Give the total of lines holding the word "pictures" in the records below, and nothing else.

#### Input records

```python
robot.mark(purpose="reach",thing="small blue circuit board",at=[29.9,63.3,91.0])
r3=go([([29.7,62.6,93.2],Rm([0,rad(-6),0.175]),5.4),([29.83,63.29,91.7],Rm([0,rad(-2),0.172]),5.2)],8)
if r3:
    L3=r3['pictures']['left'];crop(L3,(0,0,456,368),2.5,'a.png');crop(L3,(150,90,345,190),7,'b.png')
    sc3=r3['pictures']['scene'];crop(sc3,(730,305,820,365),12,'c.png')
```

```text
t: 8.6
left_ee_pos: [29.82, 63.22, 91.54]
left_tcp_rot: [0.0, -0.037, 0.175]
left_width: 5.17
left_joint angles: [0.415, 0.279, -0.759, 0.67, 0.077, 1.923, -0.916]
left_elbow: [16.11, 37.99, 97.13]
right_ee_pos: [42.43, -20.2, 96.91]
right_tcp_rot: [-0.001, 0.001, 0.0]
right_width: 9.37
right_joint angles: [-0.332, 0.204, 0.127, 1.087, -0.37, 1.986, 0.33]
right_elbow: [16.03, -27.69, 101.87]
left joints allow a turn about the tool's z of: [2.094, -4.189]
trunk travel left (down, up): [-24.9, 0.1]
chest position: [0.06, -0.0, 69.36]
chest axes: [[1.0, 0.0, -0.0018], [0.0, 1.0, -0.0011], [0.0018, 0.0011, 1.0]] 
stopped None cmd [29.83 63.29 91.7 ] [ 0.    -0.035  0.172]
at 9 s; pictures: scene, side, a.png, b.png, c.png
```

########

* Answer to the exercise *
3